Calm and relieved, she hoped that now his ugly secrets would die with him and she could escape this farce of a marriage and return to her home.

Hurriedly Layla chose a black dress appropriate for a widow. She had barely gotten her ebony hair swept up off her neck in a coiffure that left wisps of curls swirling around her face when Colette opened the door to the police. They swarmed into the suite, covering the rooms like a bevy of ants.

Layla stepped out of her bedroom, and into the doorway of Jean’s bedroom to watch with interest as a uniformed policeman leaned over Jean’s prostrate body lying on the floor.

The voices of the officers seemed distant and removed and the scene before her surreal, like a colorful nightmare.

A short ugly little man dressed in a shabby brown suit separated from the others and walked toward Layla.

"Mrs. Cuvier?" he asked, his intimidating eyes focused on her.

"Yes?" She felt as if he stared deeply into her soul, but she had nothing to hide and met his gaze, undaunted by his beady gaze.

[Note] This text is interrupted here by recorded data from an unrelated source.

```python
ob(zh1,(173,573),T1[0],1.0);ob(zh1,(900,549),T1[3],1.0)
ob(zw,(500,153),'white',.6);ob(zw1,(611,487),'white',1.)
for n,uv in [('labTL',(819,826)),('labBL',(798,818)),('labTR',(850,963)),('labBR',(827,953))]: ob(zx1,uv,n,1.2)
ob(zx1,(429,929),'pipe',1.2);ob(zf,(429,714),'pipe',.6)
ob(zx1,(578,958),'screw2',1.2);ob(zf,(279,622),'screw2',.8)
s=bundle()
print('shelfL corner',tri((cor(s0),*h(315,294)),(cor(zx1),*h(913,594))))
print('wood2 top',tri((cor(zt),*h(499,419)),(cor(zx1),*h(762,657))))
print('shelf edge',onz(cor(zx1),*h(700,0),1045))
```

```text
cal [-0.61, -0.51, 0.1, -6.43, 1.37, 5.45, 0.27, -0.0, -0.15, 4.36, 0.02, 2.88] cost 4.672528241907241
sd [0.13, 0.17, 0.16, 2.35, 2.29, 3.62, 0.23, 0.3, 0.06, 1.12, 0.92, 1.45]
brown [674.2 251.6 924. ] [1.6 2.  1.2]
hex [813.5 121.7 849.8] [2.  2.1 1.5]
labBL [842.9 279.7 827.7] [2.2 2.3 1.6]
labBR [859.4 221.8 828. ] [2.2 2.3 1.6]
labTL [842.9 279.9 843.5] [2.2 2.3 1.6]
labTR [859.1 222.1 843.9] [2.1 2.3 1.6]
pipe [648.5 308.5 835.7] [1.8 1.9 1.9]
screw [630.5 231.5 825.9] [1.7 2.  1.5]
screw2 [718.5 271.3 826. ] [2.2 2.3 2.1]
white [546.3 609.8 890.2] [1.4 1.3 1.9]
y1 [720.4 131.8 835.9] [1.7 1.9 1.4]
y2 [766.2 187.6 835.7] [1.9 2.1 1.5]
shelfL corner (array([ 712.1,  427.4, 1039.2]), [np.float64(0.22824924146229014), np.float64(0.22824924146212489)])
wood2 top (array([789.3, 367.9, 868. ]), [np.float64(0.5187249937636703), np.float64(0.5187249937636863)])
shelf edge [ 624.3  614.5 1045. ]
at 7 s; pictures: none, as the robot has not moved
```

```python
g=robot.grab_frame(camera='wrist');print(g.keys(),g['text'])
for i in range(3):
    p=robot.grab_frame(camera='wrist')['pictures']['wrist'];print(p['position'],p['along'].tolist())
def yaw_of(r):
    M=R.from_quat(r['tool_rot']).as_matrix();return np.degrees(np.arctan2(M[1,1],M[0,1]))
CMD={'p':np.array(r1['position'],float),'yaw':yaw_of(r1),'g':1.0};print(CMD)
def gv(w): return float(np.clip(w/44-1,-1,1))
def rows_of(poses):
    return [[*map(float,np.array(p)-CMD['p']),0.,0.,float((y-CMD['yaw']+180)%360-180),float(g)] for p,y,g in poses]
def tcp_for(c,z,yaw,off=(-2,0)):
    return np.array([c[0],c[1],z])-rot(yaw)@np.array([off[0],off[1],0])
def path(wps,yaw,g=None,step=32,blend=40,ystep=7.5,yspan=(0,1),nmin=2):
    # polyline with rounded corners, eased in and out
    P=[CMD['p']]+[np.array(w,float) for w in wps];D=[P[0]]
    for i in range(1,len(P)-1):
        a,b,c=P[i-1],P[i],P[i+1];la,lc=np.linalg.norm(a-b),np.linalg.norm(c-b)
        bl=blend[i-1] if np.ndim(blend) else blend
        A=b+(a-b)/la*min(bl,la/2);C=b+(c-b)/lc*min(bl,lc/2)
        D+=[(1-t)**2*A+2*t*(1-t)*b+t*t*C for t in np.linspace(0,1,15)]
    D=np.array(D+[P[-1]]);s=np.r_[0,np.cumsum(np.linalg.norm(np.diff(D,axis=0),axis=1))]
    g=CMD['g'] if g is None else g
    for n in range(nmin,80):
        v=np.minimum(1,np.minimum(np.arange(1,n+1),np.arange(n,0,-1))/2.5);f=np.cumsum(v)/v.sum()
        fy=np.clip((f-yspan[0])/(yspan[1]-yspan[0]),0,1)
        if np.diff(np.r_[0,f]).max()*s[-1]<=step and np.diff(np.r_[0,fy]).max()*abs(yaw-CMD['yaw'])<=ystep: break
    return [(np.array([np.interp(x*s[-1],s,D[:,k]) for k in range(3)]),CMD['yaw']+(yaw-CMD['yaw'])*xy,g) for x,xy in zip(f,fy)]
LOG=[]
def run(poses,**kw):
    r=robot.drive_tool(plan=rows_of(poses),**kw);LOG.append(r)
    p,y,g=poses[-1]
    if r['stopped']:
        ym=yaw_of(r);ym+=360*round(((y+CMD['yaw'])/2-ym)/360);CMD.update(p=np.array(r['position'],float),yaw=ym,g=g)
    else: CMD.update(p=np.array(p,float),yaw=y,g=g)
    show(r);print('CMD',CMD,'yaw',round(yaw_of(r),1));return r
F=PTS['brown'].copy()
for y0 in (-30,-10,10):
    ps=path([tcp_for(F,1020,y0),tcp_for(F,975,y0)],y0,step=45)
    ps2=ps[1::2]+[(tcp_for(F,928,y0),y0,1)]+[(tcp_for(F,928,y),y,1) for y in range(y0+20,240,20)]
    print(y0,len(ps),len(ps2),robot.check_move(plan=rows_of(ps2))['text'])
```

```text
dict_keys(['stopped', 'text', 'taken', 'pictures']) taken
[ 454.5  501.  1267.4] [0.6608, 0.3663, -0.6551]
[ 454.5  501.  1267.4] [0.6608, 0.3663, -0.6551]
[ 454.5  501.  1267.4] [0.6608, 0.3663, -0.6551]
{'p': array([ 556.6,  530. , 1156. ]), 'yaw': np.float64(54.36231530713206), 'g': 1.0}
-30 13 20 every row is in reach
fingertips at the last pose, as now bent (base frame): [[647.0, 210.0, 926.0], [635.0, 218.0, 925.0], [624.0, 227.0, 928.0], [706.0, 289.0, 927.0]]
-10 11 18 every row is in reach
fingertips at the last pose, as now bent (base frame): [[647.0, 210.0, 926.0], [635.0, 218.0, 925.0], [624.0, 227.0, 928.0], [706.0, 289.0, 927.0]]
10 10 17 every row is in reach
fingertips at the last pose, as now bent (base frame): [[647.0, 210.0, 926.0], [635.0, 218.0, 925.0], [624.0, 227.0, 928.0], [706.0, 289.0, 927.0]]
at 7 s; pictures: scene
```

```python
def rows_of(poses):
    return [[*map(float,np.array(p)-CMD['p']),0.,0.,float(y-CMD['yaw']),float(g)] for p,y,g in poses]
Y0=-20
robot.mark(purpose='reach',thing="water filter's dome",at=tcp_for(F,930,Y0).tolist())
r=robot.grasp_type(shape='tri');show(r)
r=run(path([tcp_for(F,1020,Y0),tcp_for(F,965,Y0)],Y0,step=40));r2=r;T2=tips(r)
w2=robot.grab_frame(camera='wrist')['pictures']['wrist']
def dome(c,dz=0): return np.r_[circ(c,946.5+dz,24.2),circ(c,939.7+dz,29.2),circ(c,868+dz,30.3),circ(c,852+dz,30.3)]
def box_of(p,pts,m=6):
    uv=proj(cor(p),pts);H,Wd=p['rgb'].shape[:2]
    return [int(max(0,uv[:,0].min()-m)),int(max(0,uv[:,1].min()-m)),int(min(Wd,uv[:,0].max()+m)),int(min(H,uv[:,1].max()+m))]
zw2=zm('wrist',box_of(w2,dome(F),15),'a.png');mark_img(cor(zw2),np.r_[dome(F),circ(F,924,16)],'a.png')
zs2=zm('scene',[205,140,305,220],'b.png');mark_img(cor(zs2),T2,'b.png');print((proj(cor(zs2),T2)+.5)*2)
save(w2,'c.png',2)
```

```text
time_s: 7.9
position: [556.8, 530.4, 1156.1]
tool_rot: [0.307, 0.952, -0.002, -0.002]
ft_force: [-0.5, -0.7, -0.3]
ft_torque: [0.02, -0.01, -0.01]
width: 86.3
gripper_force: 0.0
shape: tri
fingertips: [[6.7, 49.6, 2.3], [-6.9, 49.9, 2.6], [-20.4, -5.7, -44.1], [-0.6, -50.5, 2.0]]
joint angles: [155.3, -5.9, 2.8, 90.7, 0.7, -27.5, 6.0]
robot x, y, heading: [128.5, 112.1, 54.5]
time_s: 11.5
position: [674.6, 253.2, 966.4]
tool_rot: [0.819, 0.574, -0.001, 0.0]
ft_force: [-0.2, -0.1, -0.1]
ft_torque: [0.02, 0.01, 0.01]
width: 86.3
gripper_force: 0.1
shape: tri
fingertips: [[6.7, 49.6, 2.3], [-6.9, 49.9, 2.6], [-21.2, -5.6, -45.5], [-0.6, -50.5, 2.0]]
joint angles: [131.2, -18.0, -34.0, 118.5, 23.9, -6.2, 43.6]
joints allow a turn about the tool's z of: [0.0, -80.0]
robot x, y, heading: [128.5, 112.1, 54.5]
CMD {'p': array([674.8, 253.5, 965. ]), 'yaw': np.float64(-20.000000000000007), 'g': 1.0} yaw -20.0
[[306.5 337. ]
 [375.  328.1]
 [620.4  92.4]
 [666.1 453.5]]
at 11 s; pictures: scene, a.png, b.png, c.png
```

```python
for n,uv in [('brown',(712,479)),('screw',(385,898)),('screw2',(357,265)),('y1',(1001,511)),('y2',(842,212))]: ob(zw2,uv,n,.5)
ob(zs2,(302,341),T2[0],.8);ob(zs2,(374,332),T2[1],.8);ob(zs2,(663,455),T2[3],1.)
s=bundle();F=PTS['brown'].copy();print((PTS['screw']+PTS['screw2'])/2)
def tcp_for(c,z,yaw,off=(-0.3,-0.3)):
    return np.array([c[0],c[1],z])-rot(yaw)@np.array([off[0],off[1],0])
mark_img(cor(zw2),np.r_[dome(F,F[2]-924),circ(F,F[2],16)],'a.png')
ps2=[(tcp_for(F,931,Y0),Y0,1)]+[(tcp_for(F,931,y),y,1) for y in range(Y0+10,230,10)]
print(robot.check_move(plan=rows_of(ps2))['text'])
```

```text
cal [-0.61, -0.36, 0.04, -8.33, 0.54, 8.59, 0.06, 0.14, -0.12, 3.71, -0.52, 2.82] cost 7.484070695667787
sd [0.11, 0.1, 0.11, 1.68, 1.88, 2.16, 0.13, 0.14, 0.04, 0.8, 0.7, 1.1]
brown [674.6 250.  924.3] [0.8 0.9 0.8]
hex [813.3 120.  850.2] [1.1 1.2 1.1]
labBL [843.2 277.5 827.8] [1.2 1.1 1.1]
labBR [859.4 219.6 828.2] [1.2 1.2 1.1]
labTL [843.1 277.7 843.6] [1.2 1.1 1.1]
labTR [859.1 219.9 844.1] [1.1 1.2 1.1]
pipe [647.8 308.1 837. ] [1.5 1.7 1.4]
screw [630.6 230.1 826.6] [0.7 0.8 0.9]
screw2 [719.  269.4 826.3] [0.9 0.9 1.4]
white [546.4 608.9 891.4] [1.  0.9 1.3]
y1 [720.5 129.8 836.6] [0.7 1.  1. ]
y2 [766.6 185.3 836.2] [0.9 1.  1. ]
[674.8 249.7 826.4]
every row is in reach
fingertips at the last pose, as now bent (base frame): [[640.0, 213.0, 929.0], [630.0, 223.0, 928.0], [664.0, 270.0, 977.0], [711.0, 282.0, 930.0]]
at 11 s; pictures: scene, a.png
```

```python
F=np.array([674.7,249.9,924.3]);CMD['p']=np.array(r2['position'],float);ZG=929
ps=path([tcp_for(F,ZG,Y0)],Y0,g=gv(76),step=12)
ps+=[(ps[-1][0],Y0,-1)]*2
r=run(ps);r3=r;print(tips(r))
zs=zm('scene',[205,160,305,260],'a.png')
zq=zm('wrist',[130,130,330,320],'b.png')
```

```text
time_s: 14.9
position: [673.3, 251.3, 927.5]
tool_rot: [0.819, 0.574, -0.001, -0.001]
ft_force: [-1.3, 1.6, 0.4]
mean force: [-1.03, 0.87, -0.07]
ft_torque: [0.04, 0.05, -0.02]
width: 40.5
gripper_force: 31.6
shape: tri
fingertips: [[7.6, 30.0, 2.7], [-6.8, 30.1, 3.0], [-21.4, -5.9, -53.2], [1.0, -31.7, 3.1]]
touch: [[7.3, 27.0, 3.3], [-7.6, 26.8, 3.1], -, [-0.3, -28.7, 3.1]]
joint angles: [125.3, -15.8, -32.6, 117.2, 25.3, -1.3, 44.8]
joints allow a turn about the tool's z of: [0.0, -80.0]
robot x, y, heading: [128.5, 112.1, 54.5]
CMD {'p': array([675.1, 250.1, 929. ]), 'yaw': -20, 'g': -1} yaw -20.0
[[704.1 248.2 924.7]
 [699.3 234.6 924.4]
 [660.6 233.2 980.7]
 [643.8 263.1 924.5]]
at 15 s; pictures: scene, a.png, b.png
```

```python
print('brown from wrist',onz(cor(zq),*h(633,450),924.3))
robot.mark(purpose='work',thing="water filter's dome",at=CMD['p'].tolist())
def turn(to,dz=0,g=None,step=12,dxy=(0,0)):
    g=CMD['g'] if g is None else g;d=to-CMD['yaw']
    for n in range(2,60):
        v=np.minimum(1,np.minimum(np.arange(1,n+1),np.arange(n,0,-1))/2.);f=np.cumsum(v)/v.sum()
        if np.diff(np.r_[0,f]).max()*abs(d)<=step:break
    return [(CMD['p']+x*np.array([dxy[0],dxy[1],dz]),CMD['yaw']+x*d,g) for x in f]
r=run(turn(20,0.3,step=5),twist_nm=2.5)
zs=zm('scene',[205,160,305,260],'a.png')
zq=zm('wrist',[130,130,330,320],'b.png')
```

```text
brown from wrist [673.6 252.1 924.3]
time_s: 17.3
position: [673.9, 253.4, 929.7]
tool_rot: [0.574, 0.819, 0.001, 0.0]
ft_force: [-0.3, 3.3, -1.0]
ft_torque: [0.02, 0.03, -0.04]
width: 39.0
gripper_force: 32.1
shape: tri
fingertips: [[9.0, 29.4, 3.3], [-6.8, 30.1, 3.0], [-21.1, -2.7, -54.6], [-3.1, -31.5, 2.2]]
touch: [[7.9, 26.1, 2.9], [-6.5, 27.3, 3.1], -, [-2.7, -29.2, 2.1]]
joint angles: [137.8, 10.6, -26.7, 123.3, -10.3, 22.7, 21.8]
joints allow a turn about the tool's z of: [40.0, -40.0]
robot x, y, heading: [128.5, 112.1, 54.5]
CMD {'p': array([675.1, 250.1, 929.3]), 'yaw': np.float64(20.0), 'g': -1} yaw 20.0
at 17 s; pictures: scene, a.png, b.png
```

"Detective Dunegan of the New Orleans Police."

They walked the short distance to the lavishly decorated parlor of the suite.

"Please sit." She pointed to a chair in the small sitting area as she sat across from him.

"How did your husband die?" he asked. He took out a notepad and a pencil from his tattered coat pocket.

"I don’t know. My maid awakened me this morning with the news that she’d found Mr. Cuvier lying on the floor of his bedroom. I hurried into his room, where I found him lying there, his body already cold," she said, clenching her hands in her lap. "I have no idea how long he's been dead."

Layla glanced toward the bedroom, half expecting Jean to walk through the door, laughing that he had fooled them all.

"When did you last see him alive?" the detective asked.

She thought back to the night before. They had fought fiercely and she had been determined to return home to Baton Rouge this morning. She had intended to meet with an attorney to see what kind of legal recourse was available to her, but miraculously nature had taken care of things.

Now she prayed the ugly truth would die with Jean and she could return to her previous life. She licked her lips nervously.

"The last time I saw Mr. Cuvier was around midnight," she said, remembering how she had left him in the parlor asleep in the very chair the detective occupied.

A man stood in the doorway to Jean’s room with a stethoscope hanging around his neck. "Detective Dunegan, can I speak with you a moment5"

Through the open window, she could hear laughter in the courtyard of the hotel, the sound incongruous with the atmosphere in the suite.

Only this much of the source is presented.